Azure Blockchain Service is not going to last long. The managed offer, which has been in preview since it opened to the public two years ago, will bow out September 10th. We can no longer create registers, nor add members to existing networks.
How does Microsoft justify its decision? Mainly because of the lack of interest in the product. We had indeed been able to feel a certain disaffection lately. In particular when reading the technical forums : a single subject launched since the beginning of the year. The latest public announcements of the American group were also starting to go up. The same goes for the updates of the development kit.
This disappearance should not leave a vacuum. Microsoft has paved the way for a successor. Still on Azure. And still based on Quorum, but in another, more functional implementation.

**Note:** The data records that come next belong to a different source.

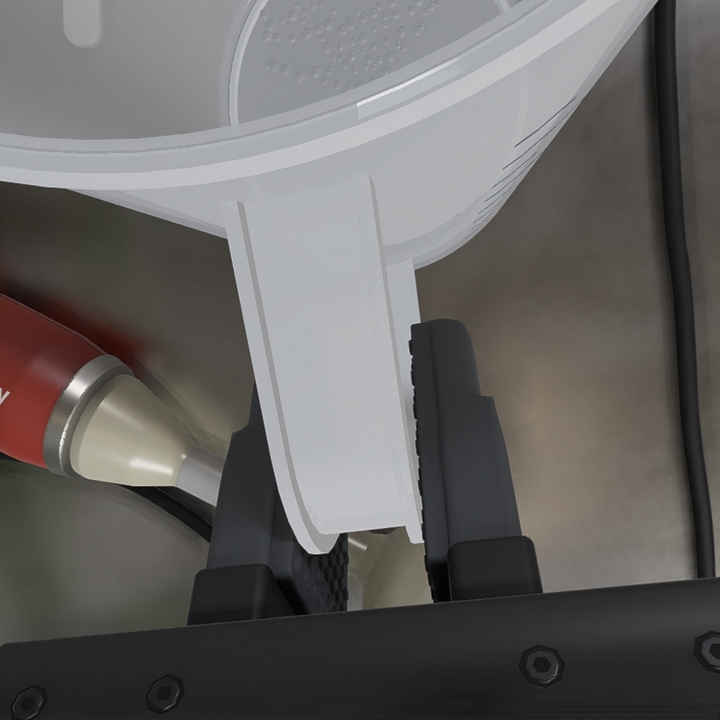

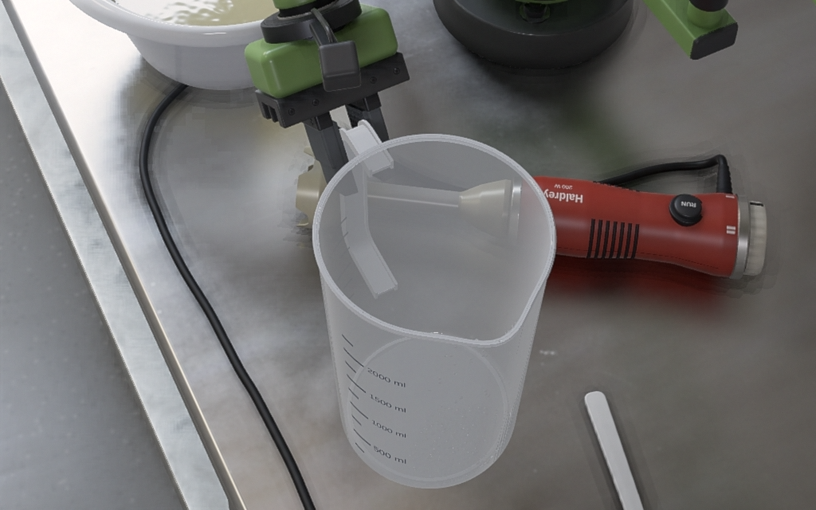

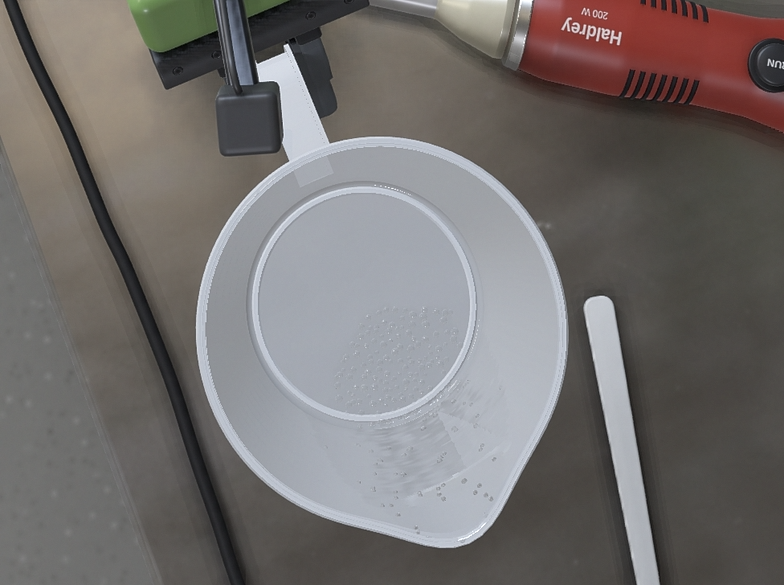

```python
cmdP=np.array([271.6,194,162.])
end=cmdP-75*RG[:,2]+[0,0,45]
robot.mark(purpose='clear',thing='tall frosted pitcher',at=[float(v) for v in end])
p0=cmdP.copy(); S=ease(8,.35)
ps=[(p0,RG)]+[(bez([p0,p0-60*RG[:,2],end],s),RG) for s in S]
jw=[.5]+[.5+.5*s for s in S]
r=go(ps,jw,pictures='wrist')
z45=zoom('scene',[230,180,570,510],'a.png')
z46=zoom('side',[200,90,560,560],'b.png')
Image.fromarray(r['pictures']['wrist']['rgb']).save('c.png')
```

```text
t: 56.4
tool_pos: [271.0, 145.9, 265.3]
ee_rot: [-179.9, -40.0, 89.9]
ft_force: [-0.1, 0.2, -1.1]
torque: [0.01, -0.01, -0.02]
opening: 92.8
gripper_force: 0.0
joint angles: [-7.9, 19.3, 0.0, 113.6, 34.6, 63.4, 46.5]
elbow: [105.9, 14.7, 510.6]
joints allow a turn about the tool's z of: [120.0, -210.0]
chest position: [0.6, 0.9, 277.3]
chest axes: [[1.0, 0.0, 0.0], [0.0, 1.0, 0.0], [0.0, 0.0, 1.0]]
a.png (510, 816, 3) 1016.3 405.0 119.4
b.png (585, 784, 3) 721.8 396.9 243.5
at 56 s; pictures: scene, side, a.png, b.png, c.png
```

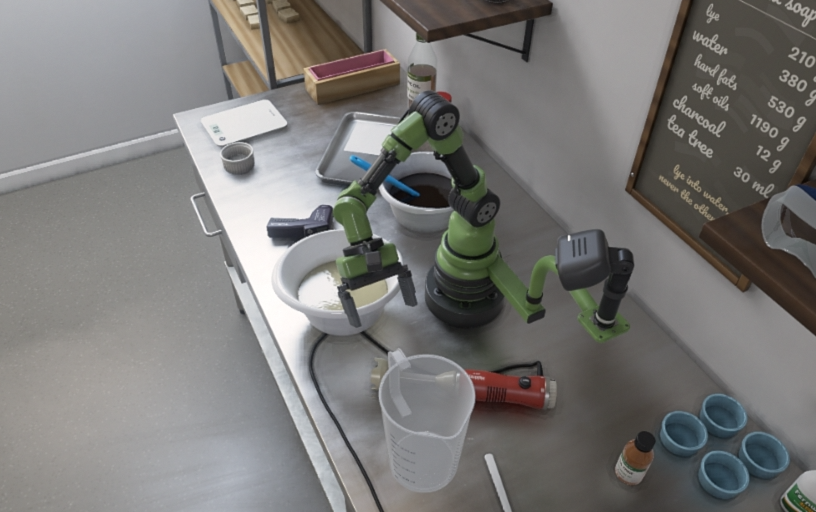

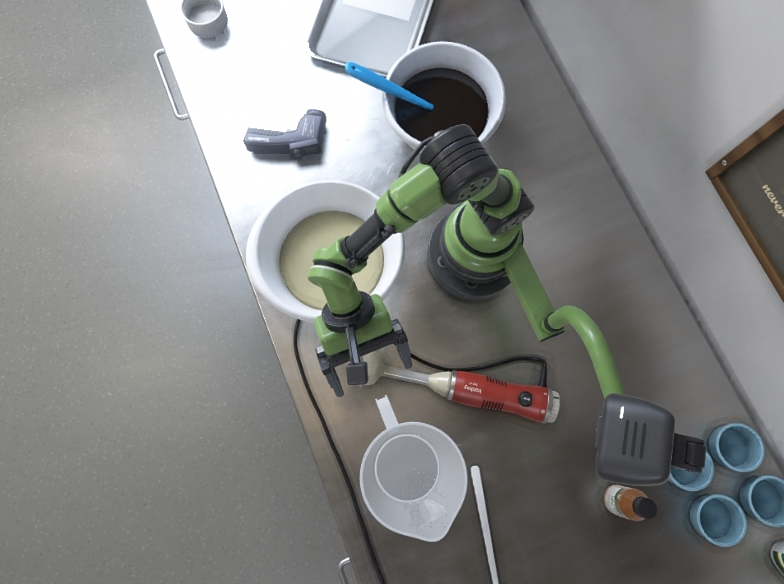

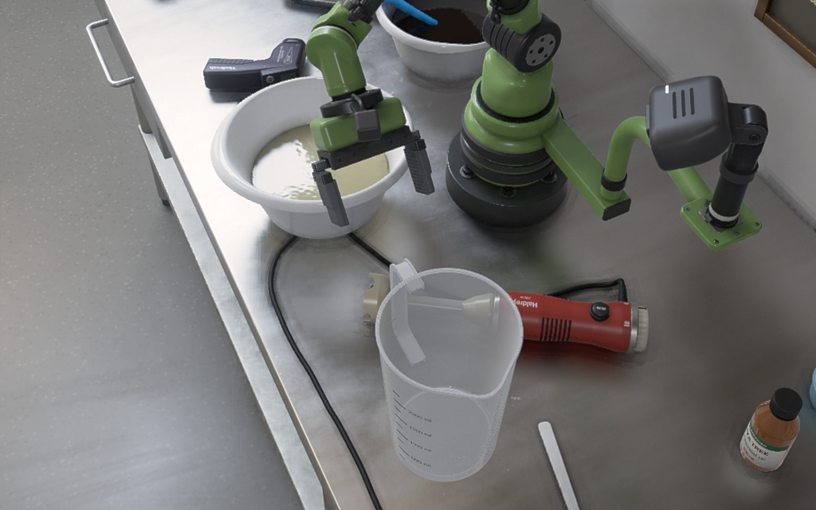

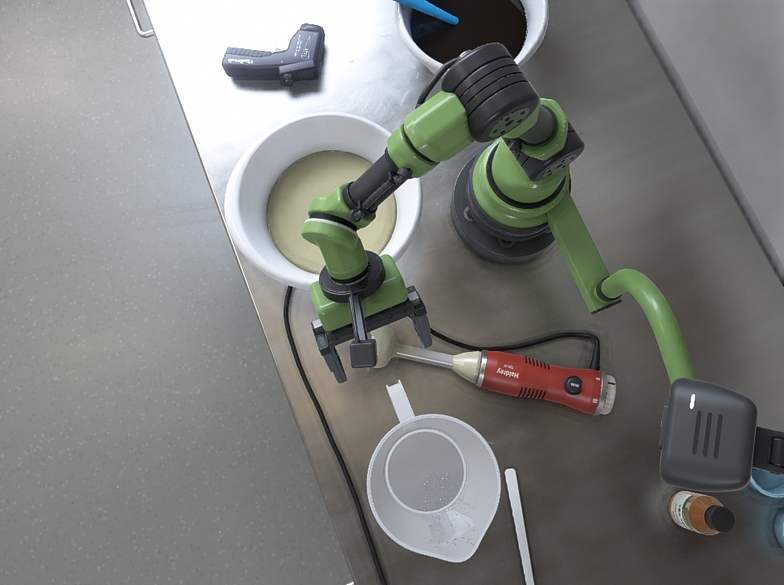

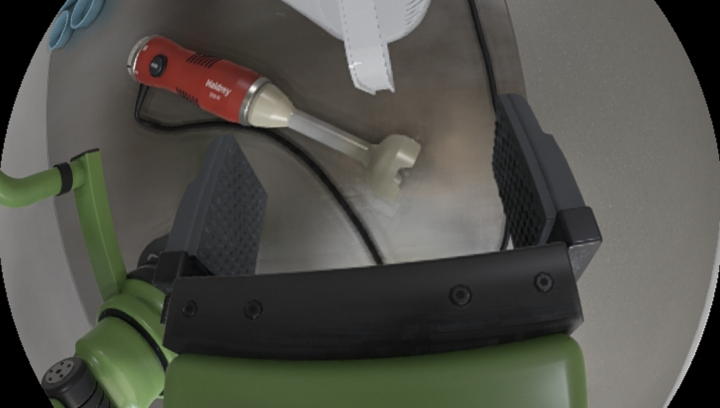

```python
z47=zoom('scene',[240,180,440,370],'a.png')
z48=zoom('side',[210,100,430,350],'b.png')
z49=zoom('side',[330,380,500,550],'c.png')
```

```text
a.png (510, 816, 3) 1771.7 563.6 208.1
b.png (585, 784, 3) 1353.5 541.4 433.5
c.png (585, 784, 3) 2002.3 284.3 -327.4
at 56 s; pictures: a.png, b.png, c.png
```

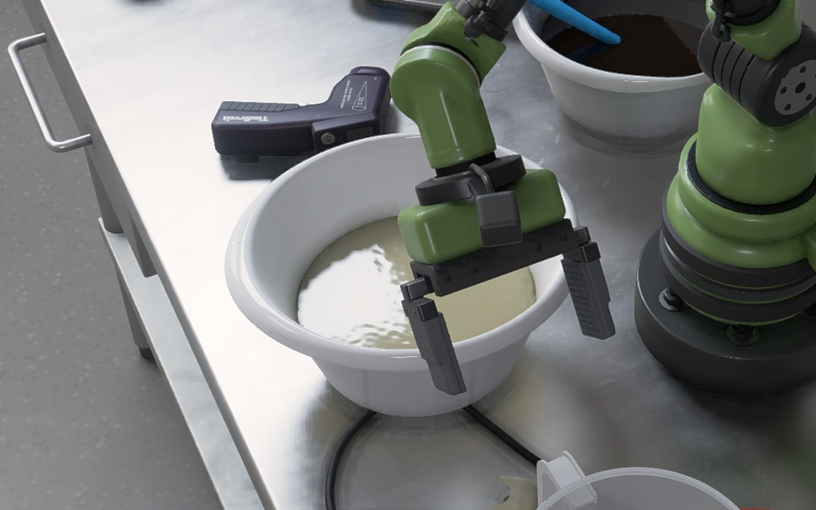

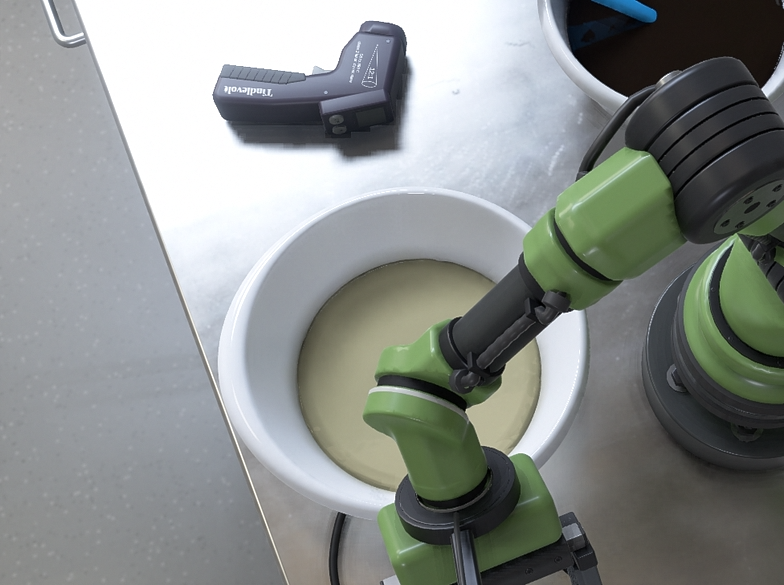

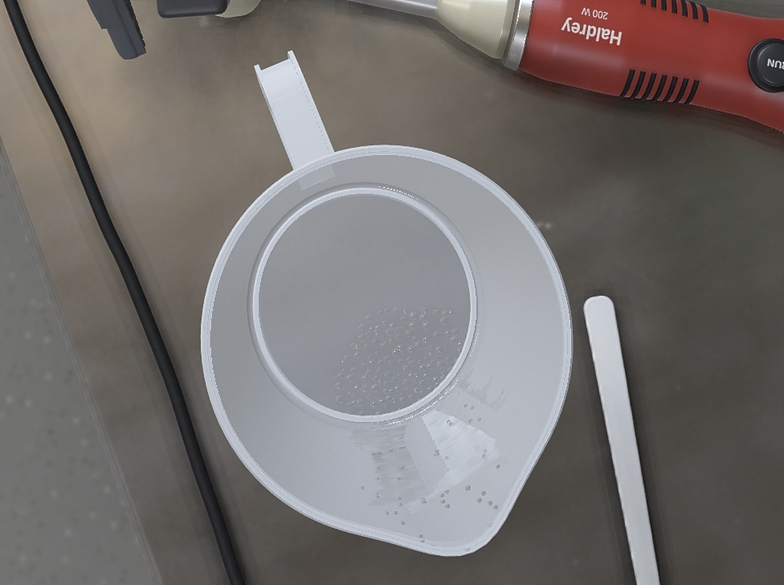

In this case, that of ConsenSys, which controls the development of the protocol.
Microsoft had already partnered with ConsenSys to integrate its first “blockchain as a service” bricks on Azure. It was in 2015. Not on the basis of Quorum, which we weren’t going to start talking about than a year later, but from Ethereum. With the promise of being able to deploy (semi) private blockchains.
Not much is known about the future offering, except that it will be called Quorum Blockchain Service. We are promised – obviously – a “smooth” migration, supporting guide. In practice, it will be necessary, among other things, to synchronize at the level of the consortia to export the data. We can also wonder to what extent we will find, at launch, the same junctions as those which currently exist between Azure Blockchain Service and the rest of the Microsoft cloud.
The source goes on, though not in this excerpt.